As she has stated in previous communiques, that this is the worst documented listeriosis outbreak in global history. It remains so. Her international colleagues in European countries, Canada, Australia and the USA concur.

This communique, further information and interviews conducted can be found on the Anelich Consulting website at www.anelichconsulting.co.za and by clicking on links provided.

See http://anelichconsulting.co.za/index.php/faq for regularly updated answers to Frequently Asked Questions.

Contact Dr Lucia Anelich at [email protected] for further assistance and scientific advice based on international best practice.

Listeriosis

Listeria monocytogenes is the primary cause of the illness called listeriosis. The organism is an environmental pathogen and is found in soil, water, sewage, and decaying vegetation.

It can be readily isolated from humans, domestic animals, raw agricultural commodities, and food packing and processing environments (particularly cool damp areas that can contaminate food). It can cause two types of illnesses:

  • A mild, non-invasive illness (called listerial gastroenteritis), which shows typical symptoms of gastroenteritis i.e. fever and diarrhoea. This form of the illness is rarely diagnosed and usually passes quickly without severe effects.
  • A severe, invasive illness (called listeriosis). Listeriosis is characterised by a relatively high mortality rate i.e. ~20-25% compared to illnesses caused by most other foodborne pathogens (<1 % for Salmonella or E. coli O157). In the invasive form of the illness, the organism has moved beyond the gut and has infected other parts of the body.

Persons who have the greatest risk of experiencing listeriosis due to consumption of foods contaminated with L. monocytogenes are pregnant women and their foetuses, the elderly (over 65 years of age) and persons with weakened immune systems, for example, undernourished persons, people who have had organ transplants, those with HIV/AIDS, diabetes, cancer and other autoimmune diseases. 

Pregnant women: Pregnant women are approximately 20 times more likely than other healthy adults to get listeriosis. Pregnant women typically experience only fever and other flu-like symptoms, such as fatigue and muscle aches.
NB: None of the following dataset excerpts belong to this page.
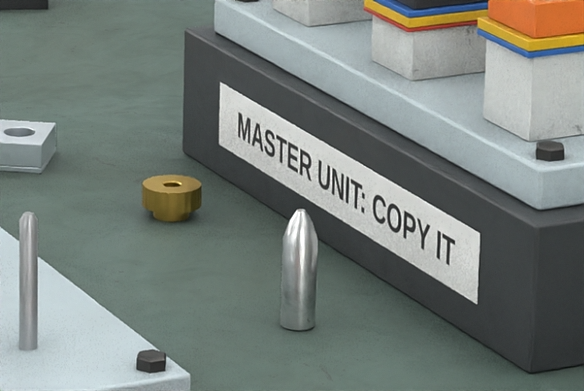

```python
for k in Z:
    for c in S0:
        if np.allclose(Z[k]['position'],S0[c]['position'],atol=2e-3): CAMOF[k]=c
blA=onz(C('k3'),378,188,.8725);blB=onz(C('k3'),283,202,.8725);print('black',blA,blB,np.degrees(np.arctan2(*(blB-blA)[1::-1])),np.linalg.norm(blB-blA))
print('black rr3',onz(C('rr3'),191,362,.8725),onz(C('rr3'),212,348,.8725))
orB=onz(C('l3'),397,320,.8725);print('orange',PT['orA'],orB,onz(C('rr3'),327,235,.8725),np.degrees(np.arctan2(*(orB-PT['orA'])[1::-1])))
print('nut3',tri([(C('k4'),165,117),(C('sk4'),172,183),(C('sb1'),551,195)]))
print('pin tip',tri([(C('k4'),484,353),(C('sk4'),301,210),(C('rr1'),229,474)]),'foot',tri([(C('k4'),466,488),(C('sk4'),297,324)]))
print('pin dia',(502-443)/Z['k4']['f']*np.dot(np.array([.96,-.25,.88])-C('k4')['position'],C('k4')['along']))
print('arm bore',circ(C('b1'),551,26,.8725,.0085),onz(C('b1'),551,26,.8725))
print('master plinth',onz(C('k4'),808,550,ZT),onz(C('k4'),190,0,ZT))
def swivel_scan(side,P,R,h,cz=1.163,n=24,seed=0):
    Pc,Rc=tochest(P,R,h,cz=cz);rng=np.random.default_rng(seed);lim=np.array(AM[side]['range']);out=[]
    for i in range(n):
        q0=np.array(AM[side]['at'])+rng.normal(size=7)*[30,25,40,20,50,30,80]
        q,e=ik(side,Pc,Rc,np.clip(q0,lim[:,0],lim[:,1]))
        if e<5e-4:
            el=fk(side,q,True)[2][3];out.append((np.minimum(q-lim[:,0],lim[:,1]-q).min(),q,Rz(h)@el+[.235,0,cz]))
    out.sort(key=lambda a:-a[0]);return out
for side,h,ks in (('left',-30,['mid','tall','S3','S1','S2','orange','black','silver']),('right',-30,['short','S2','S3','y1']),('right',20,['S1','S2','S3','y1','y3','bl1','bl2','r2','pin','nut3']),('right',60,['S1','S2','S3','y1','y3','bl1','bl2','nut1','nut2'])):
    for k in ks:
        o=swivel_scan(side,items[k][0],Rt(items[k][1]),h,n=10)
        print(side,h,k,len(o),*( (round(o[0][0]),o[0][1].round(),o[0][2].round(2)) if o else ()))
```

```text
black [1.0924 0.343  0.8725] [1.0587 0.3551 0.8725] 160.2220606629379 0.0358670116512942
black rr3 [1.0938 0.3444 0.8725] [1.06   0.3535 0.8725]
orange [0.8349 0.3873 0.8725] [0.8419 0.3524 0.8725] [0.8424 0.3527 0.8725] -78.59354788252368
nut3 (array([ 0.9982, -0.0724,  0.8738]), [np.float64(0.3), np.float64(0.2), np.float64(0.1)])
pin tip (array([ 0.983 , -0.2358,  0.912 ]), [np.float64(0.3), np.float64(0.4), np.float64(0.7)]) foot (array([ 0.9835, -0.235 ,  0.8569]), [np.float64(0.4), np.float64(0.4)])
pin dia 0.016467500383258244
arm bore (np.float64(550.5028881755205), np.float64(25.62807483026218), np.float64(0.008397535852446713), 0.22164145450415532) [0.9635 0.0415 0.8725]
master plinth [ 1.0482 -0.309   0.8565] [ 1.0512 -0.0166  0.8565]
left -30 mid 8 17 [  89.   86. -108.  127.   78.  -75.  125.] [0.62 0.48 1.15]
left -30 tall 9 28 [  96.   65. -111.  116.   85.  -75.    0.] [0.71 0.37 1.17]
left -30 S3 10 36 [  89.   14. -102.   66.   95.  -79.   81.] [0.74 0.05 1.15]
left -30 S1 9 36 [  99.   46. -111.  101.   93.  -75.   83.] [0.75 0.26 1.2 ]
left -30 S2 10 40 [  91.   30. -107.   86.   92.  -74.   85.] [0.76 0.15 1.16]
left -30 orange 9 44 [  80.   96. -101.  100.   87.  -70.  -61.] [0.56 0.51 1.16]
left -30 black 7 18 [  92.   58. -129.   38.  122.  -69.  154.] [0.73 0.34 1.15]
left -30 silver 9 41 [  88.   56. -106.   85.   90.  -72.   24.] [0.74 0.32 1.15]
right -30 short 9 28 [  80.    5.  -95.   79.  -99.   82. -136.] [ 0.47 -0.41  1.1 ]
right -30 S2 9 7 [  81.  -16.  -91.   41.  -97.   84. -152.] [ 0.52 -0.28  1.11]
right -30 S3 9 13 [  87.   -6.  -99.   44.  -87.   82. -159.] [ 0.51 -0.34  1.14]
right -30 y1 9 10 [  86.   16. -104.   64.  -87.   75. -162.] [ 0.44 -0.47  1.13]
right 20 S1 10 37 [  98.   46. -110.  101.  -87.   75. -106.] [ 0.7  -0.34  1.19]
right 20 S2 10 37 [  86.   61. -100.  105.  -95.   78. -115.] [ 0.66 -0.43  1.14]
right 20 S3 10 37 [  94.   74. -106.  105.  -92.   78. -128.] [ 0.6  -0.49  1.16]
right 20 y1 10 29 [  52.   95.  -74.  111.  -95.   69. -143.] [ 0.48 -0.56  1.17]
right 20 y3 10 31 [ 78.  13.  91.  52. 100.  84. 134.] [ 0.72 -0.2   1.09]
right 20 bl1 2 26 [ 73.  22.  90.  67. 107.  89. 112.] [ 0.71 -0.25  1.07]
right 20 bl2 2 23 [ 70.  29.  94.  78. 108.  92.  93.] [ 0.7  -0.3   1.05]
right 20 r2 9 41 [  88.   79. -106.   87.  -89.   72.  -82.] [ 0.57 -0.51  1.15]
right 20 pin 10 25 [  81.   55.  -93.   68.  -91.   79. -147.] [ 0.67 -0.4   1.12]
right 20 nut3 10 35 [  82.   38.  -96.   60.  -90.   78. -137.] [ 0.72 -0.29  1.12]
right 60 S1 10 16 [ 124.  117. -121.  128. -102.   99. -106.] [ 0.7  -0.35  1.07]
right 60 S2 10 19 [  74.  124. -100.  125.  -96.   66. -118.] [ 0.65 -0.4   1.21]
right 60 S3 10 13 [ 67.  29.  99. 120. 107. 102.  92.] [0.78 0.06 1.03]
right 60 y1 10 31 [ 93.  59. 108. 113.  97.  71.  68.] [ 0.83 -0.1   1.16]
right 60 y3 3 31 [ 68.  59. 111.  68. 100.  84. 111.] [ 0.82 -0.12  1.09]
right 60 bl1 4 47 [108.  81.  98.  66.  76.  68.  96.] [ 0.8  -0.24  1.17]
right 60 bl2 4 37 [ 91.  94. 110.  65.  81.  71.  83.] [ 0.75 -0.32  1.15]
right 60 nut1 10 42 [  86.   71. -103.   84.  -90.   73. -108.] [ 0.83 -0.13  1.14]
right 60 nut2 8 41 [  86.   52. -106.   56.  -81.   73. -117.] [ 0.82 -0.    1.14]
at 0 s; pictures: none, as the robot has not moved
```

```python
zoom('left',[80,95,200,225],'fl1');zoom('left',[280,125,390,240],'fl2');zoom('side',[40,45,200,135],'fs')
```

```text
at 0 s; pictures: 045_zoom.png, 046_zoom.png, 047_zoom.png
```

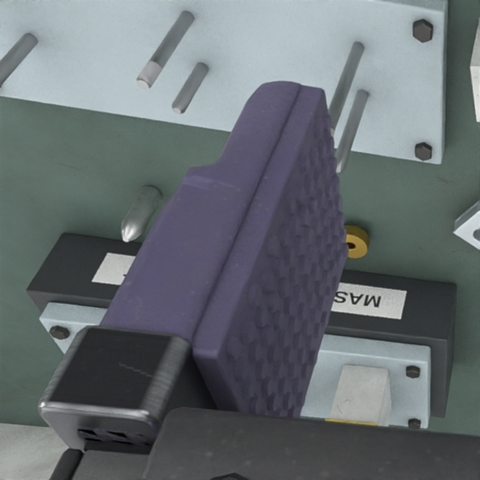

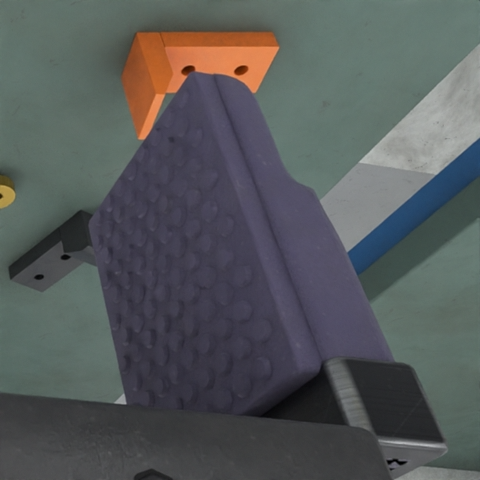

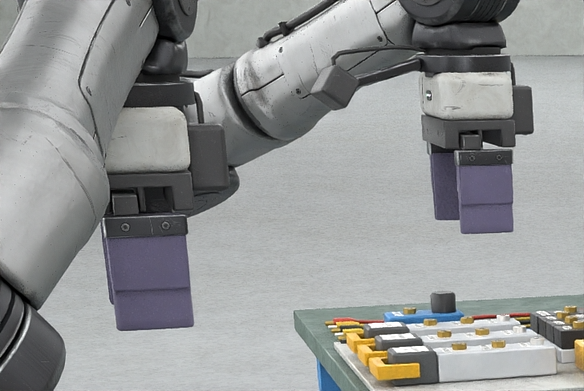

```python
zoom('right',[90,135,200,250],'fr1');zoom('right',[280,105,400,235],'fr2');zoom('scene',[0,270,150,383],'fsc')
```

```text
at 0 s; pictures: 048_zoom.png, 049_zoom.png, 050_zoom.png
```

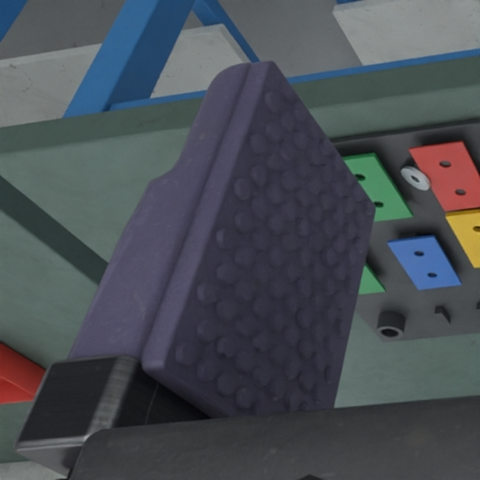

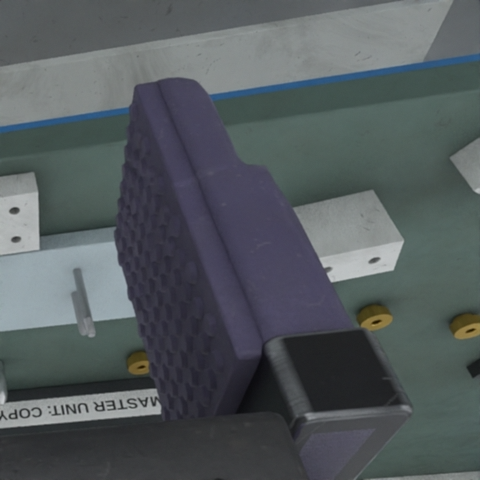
However, infections during pregnancy can lead to miscarriage, stillbirth, premature delivery, or life-threatening infection of the newborn, such as meningitis.

People other than pregnant women: Symptoms can include headache, stiff neck, confusion, loss of balance, and convulsions in addition to fever and muscle aches.

People with invasive listeriosis usually report symptoms starting 1 to 4 weeks after eating food contaminated with L. monocytogenes; some people have reported symptoms starting as late as 70 days after exposure or as early as the same day of exposure (although this is very rare).

Foods that have caused outbreaks are typically contaminated from the environment during manufacturing/processing or packing.

Listeriosis is mainly associated with consumption of contaminated Ready-To-Eat (RTE) foods. Foods most often implicated in foodborne outbreaks globally, are:

  • Ready-to-eat deli meats (polonies, ham products etc) and hot dogs
  • Refrigerated pâtés or meat spreads 
  • Unpasteurized (raw) milk and dairy products
  • Soft cheese made with unpasteurized milk, such as queso fresco, Feta, Brie, Camembert 
  • Refrigerated smoked seafood 
  • Raw sprouts 
  • Pre-packaged salads 
  • Ice cream (not as common)

It is killed by thorough cooking and by temperatures used for pasteurisation of milk.